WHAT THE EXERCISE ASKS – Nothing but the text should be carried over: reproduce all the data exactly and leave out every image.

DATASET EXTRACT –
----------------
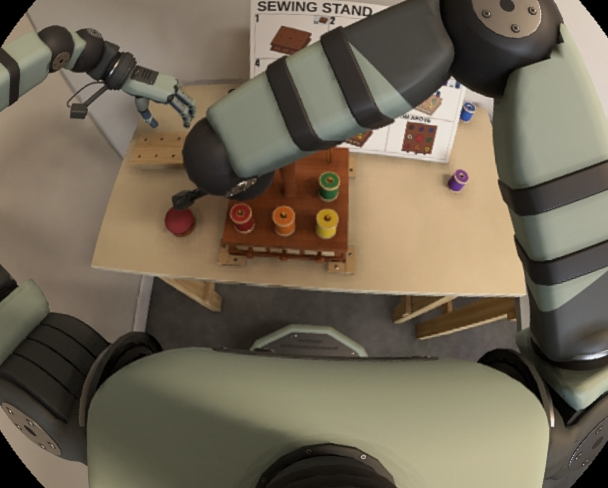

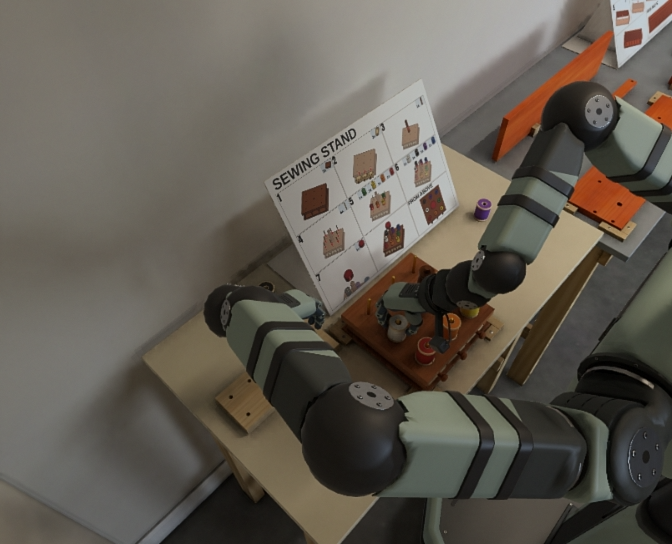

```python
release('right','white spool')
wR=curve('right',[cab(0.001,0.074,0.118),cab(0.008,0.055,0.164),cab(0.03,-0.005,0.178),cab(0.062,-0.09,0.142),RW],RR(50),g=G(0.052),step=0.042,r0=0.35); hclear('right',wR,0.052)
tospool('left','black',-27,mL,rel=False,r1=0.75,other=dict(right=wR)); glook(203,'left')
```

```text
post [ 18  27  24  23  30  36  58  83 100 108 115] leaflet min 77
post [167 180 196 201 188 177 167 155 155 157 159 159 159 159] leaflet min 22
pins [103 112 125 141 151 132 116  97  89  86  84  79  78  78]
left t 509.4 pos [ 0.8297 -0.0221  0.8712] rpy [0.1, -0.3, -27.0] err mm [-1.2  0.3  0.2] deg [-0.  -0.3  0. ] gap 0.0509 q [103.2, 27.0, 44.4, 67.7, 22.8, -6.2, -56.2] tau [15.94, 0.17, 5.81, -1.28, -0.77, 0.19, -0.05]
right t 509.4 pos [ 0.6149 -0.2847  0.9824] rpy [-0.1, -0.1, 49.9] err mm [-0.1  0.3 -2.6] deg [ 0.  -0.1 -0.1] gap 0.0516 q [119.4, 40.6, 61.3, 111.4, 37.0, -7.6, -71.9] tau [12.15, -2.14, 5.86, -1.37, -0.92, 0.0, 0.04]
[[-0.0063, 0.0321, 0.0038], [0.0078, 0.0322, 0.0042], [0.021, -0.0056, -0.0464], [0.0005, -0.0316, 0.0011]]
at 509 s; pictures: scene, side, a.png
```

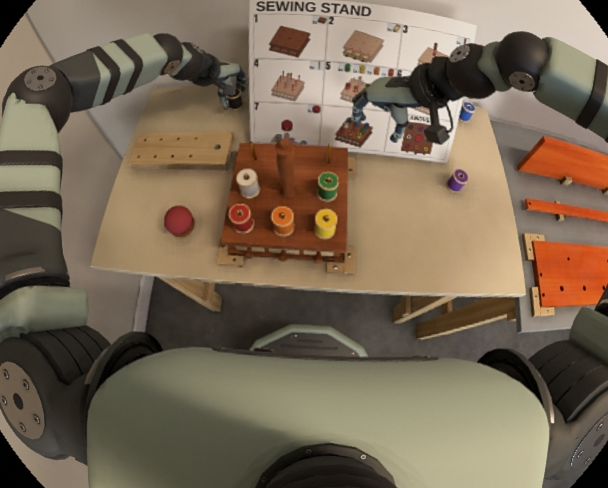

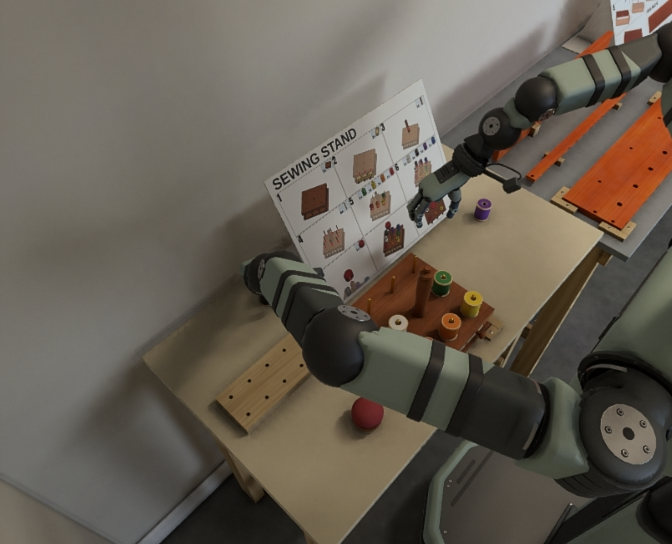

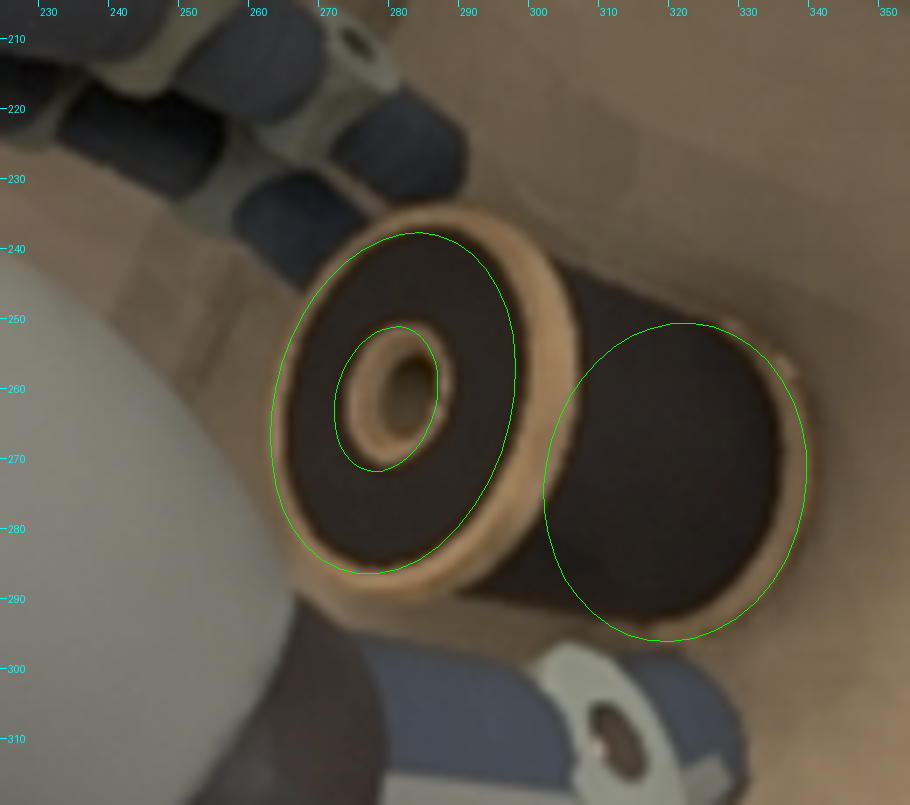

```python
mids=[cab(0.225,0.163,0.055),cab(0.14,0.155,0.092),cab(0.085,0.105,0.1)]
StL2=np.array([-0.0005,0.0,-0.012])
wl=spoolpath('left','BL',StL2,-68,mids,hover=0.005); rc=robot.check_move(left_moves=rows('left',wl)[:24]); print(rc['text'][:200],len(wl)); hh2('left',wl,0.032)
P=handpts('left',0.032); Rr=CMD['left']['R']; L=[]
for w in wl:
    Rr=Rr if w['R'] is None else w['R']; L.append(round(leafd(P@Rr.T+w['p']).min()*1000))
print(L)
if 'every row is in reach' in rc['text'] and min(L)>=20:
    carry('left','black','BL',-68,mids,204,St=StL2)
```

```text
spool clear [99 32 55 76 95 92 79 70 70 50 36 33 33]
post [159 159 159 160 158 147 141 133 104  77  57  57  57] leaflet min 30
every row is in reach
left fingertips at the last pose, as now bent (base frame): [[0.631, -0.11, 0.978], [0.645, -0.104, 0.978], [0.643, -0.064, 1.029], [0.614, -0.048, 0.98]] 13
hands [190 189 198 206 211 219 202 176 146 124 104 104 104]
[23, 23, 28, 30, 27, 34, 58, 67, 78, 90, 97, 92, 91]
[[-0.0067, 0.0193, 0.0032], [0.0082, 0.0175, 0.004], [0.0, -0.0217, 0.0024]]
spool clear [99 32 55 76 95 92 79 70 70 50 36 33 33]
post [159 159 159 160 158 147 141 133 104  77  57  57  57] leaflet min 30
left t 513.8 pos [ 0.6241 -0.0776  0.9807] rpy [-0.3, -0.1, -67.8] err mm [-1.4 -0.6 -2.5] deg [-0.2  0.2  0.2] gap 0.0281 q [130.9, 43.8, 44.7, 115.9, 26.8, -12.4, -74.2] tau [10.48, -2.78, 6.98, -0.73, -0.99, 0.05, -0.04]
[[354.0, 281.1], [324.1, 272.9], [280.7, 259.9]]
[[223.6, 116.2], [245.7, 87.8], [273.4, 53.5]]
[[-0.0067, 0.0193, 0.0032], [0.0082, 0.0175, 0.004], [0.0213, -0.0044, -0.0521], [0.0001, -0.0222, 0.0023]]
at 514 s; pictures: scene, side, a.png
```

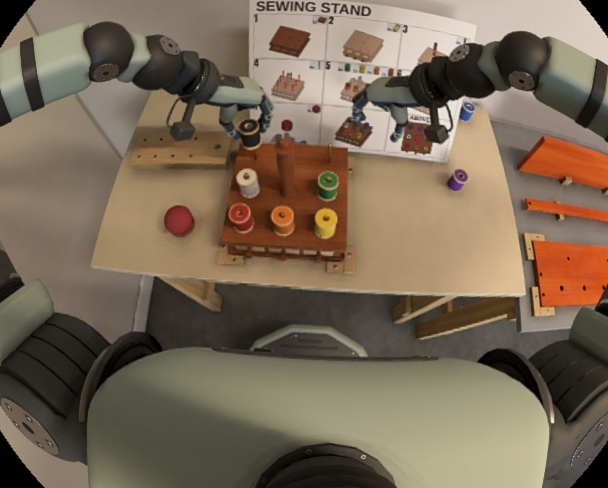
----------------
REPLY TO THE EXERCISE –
```python
release('right','white spool')
wR=curve('right',[cab(0.001,0.074,0.118),cab(0.008,0.055,0.164),cab(0.03,-0.005,0.178),cab(0.062,-0.09,0.142),RW],RR(50),g=G(0.052),step=0.042,r0=0.35); hclear('right',wR,0.052)
tospool('left','black',-27,mL,rel=False,r1=0.75,other=dict(right=wR)); glook(203,'left')
```

```text
post [ 18  27  24  23  30  36  58  83 100 108 115] leaflet min 77
post [167 180 196 201 188 177 167 155 155 157 159 159 159 159] leaflet min 22
pins [103 112 125 141 151 132 116  97  89  86  84  79  78  78]
left t 509.4 pos [ 0.8297 -0.0221  0.8712] rpy [0.1, -0.3, -27.0] err mm [-1.2  0.3  0.2] deg [-0.  -0.3  0. ] gap 0.0509 q [103.2, 27.0, 44.4, 67.7, 22.8, -6.2, -56.2] tau [15.94, 0.17, 5.81, -1.28, -0.77, 0.19, -0.05]
right t 509.4 pos [ 0.6149 -0.2847  0.9824] rpy [-0.1, -0.1, 49.9] err mm [-0.1  0.3 -2.6] deg [ 0.  -0.1 -0.1] gap 0.0516 q [119.4, 40.6, 61.3, 111.4, 37.0, -7.6, -71.9] tau [12.15, -2.14, 5.86, -1.37, -0.92, 0.0, 0.04]
[[-0.0063, 0.0321, 0.0038], [0.0078, 0.0322, 0.0042], [0.021, -0.0056, -0.0464], [0.0005, -0.0316, 0.0011]]
at 509 s; pictures: scene, side, a.png
```




```python
mids=[cab(0.225,0.163,0.055),cab(0.14,0.155,0.092),cab(0.085,0.105,0.1)]
StL2=np.array([-0.0005,0.0,-0.012])
wl=spoolpath('left','BL',StL2,-68,mids,hover=0.005); rc=robot.check_move(left_moves=rows('left',wl)[:24]); print(rc['text'][:200],len(wl)); hh2('left',wl,0.032)
P=handpts('left',0.032); Rr=CMD['left']['R']; L=[]
for w in wl:
    Rr=Rr if w['R'] is None else w['R']; L.append(round(leafd(P@Rr.T+w['p']).min()*1000))
print(L)
if 'every row is in reach' in rc['text'] and min(L)>=20:
    carry('left','black','BL',-68,mids,204,St=StL2)
```

```text
spool clear [99 32 55 76 95 92 79 70 70 50 36 33 33]
post [159 159 159 160 158 147 141 133 104  77  57  57  57] leaflet min 30
every row is in reach
left fingertips at the last pose, as now bent (base frame): [[0.631, -0.11, 0.978], [0.645, -0.104, 0.978], [0.643, -0.064, 1.029], [0.614, -0.048, 0.98]] 13
hands [190 189 198 206 211 219 202 176 146 124 104 104 104]
[23, 23, 28, 30, 27, 34, 58, 67, 78, 90, 97, 92, 91]
[[-0.0067, 0.0193, 0.0032], [0.0082, 0.0175, 0.004], [0.0, -0.0217, 0.0024]]
spool clear [99 32 55 76 95 92 79 70 70 50 36 33 33]
post [159 159 159 160 158 147 141 133 104  77  57  57  57] leaflet min 30
left t 513.8 pos [ 0.6241 -0.0776  0.9807] rpy [-0.3, -0.1, -67.8] err mm [-1.4 -0.6 -2.5] deg [-0.2  0.2  0.2] gap 0.0281 q [130.9, 43.8, 44.7, 115.9, 26.8, -12.4, -74.2] tau [10.48, -2.78, 6.98, -0.73, -0.99, 0.05, -0.04]
[[354.0, 281.1], [324.1, 272.9], [280.7, 259.9]]
[[223.6, 116.2], [245.7, 87.8], [273.4, 53.5]]
[[-0.0067, 0.0193, 0.0032], [0.0082, 0.0175, 0.004], [0.0213, -0.0044, -0.0521], [0.0001, -0.0222, 0.0023]]
at 514 s; pictures: scene, side, a.png
```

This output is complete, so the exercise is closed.